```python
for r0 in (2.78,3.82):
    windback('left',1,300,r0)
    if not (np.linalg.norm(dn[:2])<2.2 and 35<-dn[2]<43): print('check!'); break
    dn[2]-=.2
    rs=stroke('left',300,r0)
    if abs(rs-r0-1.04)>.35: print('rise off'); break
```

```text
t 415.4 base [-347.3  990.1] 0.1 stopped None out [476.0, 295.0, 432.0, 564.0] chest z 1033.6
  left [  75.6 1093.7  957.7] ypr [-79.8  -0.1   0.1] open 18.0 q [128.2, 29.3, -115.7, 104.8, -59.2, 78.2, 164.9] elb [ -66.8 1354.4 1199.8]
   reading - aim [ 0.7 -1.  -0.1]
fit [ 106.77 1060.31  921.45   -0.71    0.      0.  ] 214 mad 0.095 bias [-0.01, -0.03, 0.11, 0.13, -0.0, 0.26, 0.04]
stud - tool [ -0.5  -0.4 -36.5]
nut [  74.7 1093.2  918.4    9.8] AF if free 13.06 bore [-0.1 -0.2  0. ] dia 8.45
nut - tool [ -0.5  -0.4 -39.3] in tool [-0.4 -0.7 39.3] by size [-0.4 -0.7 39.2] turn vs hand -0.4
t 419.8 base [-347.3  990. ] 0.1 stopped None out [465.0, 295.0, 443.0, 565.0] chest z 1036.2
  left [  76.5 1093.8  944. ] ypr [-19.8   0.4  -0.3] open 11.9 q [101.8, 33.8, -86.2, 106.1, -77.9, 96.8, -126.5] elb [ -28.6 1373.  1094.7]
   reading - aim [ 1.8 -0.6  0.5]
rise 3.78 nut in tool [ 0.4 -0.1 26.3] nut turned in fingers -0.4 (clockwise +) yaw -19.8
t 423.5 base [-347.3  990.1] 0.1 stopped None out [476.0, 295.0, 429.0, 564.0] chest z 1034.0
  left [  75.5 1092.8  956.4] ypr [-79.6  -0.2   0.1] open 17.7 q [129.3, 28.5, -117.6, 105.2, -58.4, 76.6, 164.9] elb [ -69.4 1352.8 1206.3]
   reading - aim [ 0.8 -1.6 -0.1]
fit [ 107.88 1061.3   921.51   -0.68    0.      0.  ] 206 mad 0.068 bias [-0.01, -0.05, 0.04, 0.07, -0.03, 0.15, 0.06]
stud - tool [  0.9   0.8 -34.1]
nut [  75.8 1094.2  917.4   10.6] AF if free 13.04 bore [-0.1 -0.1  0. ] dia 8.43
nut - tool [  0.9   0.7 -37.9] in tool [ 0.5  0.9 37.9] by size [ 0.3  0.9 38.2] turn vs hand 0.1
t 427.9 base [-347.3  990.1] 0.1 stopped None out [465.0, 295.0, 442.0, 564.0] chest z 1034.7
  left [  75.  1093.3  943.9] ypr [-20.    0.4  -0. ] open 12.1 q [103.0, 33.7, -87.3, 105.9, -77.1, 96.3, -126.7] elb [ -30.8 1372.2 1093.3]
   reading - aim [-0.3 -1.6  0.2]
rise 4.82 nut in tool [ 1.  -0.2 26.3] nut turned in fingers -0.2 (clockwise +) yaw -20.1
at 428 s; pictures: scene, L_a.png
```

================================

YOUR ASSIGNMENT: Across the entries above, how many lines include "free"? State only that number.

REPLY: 2